Friday, October 2, 2009

Oct. 1, 2009
From: Bloomberg

Fossilized remnants of long-ago rainforests discovered in Illinois coal mines are providing clues about how trees and their ecosystems were able to withstand weather extremes from ice ages to global warming.

Tropical trees were pushed to the brink of extinction during ice ages and then bounced back to help form most of Earth’s coal resources 300 million years ago, according to a study published today in the journal Geology.

“Within certain limits, rainforests are resilient to climate change,” Howard Falcon-Lang from the University of London’s Royal Holloway College said ahead of the publication. “However, extreme climate change may push rainforests beyond a point of no return.”
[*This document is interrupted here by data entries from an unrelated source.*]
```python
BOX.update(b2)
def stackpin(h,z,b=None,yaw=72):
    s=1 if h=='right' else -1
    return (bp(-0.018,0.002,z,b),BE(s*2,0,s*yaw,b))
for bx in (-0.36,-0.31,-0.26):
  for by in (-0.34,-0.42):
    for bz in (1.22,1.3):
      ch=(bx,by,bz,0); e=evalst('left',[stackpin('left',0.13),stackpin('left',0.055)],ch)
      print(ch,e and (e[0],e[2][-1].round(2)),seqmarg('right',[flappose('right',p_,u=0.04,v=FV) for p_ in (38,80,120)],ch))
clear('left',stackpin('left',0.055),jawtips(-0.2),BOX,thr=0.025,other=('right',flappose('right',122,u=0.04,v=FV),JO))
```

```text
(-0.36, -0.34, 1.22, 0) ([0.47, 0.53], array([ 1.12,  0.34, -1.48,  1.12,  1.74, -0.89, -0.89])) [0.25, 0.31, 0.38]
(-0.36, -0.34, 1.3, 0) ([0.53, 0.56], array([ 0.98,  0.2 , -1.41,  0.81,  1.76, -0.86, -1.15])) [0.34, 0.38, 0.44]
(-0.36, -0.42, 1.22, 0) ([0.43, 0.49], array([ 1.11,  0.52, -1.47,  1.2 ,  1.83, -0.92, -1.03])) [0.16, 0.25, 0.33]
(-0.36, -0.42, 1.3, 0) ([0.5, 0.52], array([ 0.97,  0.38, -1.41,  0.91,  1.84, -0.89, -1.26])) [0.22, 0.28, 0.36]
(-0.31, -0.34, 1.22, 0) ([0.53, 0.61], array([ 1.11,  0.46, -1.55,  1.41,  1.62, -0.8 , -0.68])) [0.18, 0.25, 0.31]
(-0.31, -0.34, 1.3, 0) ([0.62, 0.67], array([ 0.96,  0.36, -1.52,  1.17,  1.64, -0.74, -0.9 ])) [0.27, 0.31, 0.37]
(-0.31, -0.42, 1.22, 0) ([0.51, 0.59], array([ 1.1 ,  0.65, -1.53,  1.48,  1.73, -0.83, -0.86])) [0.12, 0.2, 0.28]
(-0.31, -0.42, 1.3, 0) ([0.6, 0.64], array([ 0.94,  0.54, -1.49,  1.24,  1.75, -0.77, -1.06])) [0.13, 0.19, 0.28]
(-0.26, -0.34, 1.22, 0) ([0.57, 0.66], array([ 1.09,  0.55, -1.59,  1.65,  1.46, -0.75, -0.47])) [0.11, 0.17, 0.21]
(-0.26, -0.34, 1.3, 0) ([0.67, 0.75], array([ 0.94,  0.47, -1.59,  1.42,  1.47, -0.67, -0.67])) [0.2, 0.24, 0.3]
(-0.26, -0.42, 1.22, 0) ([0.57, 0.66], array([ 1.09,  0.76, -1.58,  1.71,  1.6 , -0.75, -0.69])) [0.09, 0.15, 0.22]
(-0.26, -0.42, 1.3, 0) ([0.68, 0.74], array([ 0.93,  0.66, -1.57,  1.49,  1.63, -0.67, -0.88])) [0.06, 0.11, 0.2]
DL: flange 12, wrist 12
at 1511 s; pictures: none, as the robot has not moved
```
The results of the study may help researchers understand the impact of climate change on forests in Brazil, Indonesia and elsewhere in the world. The Amazon basin in 2005 became a net emitter of carbon dioxide rather than absorbing the greenhouse gas as warmer Atlantic waters resulted in a drought in the world’s largest tropical rain forest.

At 6 million square kilometers (2.3 million square miles), the Amazonian forest is multiples larger in size than California and contains one-fifth of all species on Earth.

Rocks in coal mines in Illinois, where the scientists studied the ancient fossils, showed evidence of climate change over millions of years, the study said.